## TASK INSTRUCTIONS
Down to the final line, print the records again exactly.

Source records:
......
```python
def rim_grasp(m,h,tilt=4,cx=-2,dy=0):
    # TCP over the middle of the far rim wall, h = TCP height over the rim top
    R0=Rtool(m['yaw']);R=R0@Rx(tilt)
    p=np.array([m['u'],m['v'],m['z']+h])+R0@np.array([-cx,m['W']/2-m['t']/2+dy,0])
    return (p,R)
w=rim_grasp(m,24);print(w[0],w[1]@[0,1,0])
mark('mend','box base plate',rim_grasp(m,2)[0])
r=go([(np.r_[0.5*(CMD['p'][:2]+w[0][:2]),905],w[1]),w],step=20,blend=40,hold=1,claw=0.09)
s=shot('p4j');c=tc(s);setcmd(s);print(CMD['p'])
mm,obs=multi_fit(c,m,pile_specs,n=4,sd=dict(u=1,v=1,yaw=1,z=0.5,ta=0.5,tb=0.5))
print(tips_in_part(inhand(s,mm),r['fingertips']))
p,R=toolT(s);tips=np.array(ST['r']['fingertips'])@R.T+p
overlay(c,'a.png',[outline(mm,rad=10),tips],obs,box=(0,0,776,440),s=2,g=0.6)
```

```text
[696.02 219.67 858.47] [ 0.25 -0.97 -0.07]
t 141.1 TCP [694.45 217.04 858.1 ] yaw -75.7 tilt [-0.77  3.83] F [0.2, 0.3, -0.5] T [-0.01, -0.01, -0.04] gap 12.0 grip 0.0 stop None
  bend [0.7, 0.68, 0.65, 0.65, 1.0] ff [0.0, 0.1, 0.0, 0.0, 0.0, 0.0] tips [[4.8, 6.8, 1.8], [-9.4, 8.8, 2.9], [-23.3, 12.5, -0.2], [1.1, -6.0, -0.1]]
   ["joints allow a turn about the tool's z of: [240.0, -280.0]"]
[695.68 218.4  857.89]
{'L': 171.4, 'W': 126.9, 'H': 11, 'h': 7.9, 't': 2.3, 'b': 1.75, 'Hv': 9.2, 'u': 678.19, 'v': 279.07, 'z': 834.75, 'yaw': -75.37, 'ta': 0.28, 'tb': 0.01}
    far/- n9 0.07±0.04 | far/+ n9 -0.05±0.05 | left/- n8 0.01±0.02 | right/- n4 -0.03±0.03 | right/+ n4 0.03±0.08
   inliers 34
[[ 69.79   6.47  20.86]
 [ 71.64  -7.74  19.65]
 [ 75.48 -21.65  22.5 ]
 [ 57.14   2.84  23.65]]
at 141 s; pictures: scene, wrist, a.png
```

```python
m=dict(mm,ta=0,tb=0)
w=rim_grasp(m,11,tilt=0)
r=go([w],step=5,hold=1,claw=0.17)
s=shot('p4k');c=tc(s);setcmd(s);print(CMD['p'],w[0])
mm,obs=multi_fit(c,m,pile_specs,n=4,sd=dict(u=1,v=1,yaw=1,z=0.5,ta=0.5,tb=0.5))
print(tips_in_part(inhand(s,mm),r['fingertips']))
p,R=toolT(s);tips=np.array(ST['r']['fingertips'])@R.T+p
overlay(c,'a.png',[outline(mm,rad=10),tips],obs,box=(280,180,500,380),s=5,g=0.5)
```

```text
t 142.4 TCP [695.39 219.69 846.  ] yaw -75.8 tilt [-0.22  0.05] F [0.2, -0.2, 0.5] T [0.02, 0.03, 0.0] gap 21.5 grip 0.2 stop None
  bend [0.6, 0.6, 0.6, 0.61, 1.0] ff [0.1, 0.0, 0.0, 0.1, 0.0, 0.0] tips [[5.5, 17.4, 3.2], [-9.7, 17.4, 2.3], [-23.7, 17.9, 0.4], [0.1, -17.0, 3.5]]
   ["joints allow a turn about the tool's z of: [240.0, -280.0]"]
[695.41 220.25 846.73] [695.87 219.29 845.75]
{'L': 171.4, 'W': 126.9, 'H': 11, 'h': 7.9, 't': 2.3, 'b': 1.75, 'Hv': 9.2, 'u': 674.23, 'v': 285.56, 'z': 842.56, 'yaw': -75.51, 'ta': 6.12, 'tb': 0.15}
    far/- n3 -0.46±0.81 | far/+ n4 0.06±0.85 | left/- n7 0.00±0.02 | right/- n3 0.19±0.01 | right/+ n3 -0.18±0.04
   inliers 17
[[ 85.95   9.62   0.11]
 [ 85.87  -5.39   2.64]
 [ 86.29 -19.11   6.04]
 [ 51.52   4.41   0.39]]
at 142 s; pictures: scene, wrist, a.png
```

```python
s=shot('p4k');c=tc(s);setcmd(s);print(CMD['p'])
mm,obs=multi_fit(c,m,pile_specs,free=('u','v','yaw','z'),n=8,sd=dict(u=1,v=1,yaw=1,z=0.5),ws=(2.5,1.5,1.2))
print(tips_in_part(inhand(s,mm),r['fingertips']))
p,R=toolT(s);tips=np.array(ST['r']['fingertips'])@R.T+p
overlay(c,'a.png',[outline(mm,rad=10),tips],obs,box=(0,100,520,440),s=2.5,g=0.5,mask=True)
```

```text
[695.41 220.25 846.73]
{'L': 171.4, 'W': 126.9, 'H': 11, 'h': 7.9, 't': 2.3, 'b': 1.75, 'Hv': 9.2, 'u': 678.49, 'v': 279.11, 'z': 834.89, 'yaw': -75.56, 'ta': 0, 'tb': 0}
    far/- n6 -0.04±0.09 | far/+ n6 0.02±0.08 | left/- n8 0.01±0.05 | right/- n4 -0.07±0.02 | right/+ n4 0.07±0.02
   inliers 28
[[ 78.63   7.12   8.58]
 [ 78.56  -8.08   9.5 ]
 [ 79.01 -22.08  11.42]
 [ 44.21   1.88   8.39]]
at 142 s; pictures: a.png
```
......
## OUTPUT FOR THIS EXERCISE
```python
def rim_grasp(m,h,tilt=4,cx=-2,dy=0):
    # TCP over the middle of the far rim wall, h = TCP height over the rim top
    R0=Rtool(m['yaw']);R=R0@Rx(tilt)
    p=np.array([m['u'],m['v'],m['z']+h])+R0@np.array([-cx,m['W']/2-m['t']/2+dy,0])
    return (p,R)
w=rim_grasp(m,24);print(w[0],w[1]@[0,1,0])
mark('mend','box base plate',rim_grasp(m,2)[0])
r=go([(np.r_[0.5*(CMD['p'][:2]+w[0][:2]),905],w[1]),w],step=20,blend=40,hold=1,claw=0.09)
s=shot('p4j');c=tc(s);setcmd(s);print(CMD['p'])
mm,obs=multi_fit(c,m,pile_specs,n=4,sd=dict(u=1,v=1,yaw=1,z=0.5,ta=0.5,tb=0.5))
print(tips_in_part(inhand(s,mm),r['fingertips']))
p,R=toolT(s);tips=np.array(ST['r']['fingertips'])@R.T+p
overlay(c,'a.png',[outline(mm,rad=10),tips],obs,box=(0,0,776,440),s=2,g=0.6)
```

```text
[696.02 219.67 858.47] [ 0.25 -0.97 -0.07]
t 141.1 TCP [694.45 217.04 858.1 ] yaw -75.7 tilt [-0.77  3.83] F [0.2, 0.3, -0.5] T [-0.01, -0.01, -0.04] gap 12.0 grip 0.0 stop None
  bend [0.7, 0.68, 0.65, 0.65, 1.0] ff [0.0, 0.1, 0.0, 0.0, 0.0, 0.0] tips [[4.8, 6.8, 1.8], [-9.4, 8.8, 2.9], [-23.3, 12.5, -0.2], [1.1, -6.0, -0.1]]
   ["joints allow a turn about the tool's z of: [240.0, -280.0]"]
[695.68 218.4  857.89]
{'L': 171.4, 'W': 126.9, 'H': 11, 'h': 7.9, 't': 2.3, 'b': 1.75, 'Hv': 9.2, 'u': 678.19, 'v': 279.07, 'z': 834.75, 'yaw': -75.37, 'ta': 0.28, 'tb': 0.01}
    far/- n9 0.07±0.04 | far/+ n9 -0.05±0.05 | left/- n8 0.01±0.02 | right/- n4 -0.03±0.03 | right/+ n4 0.03±0.08
   inliers 34
[[ 69.79   6.47  20.86]
 [ 71.64  -7.74  19.65]
 [ 75.48 -21.65  22.5 ]
 [ 57.14   2.84  23.65]]
at 141 s; pictures: scene, wrist, a.png
```

```python
m=dict(mm,ta=0,tb=0)
w=rim_grasp(m,11,tilt=0)
r=go([w],step=5,hold=1,claw=0.17)
s=shot('p4k');c=tc(s);setcmd(s);print(CMD['p'],w[0])
mm,obs=multi_fit(c,m,pile_specs,n=4,sd=dict(u=1,v=1,yaw=1,z=0.5,ta=0.5,tb=0.5))
print(tips_in_part(inhand(s,mm),r['fingertips']))
p,R=toolT(s);tips=np.array(ST['r']['fingertips'])@R.T+p
overlay(c,'a.png',[outline(mm,rad=10),tips],obs,box=(280,180,500,380),s=5,g=0.5)
```

```text
t 142.4 TCP [695.39 219.69 846.  ] yaw -75.8 tilt [-0.22  0.05] F [0.2, -0.2, 0.5] T [0.02, 0.03, 0.0] gap 21.5 grip 0.2 stop None
  bend [0.6, 0.6, 0.6, 0.61, 1.0] ff [0.1, 0.0, 0.0, 0.1, 0.0, 0.0] tips [[5.5, 17.4, 3.2], [-9.7, 17.4, 2.3], [-23.7, 17.9, 0.4], [0.1, -17.0, 3.5]]
   ["joints allow a turn about the tool's z of: [240.0, -280.0]"]
[695.41 220.25 846.73] [695.87 219.29 845.75]
{'L': 171.4, 'W': 126.9, 'H': 11, 'h': 7.9, 't': 2.3, 'b': 1.75, 'Hv': 9.2, 'u': 674.23, 'v': 285.56, 'z': 842.56, 'yaw': -75.51, 'ta': 6.12, 'tb': 0.15}
    far/- n3 -0.46±0.81 | far/+ n4 0.06±0.85 | left/- n7 0.00±0.02 | right/- n3 0.19±0.01 | right/+ n3 -0.18±0.04
   inliers 17
[[ 85.95   9.62   0.11]
 [ 85.87  -5.39   2.64]
 [ 86.29 -19.11   6.04]
 [ 51.52   4.41   0.39]]
at 142 s; pictures: scene, wrist, a.png
```

```python
s=shot('p4k');c=tc(s);setcmd(s);print(CMD['p'])
mm,obs=multi_fit(c,m,pile_specs,free=('u','v','yaw','z'),n=8,sd=dict(u=1,v=1,yaw=1,z=0.5),ws=(2.5,1.5,1.2))
print(tips_in_part(inhand(s,mm),r['fingertips']))
p,R=toolT(s);tips=np.array(ST['r']['fingertips'])@R.T+p
overlay(c,'a.png',[outline(mm,rad=10),tips],obs,box=(0,100,520,440),s=2.5,g=0.5,mask=True)
```

```text
[695.41 220.25 846.73]
{'L': 171.4, 'W': 126.9, 'H': 11, 'h': 7.9, 't': 2.3, 'b': 1.75, 'Hv': 9.2, 'u': 678.49, 'v': 279.11, 'z': 834.89, 'yaw': -75.56, 'ta': 0, 'tb': 0}
    far/- n6 -0.04±0.09 | far/+ n6 0.02±0.08 | left/- n8 0.01±0.05 | right/- n4 -0.07±0.02 | right/+ n4 0.07±0.02
   inliers 28
[[ 78.63   7.12   8.58]
 [ 78.56  -8.08   9.5 ]
 [ 79.01 -22.08  11.42]
 [ 44.21   1.88   8.39]]
at 142 s; pictures: a.png
```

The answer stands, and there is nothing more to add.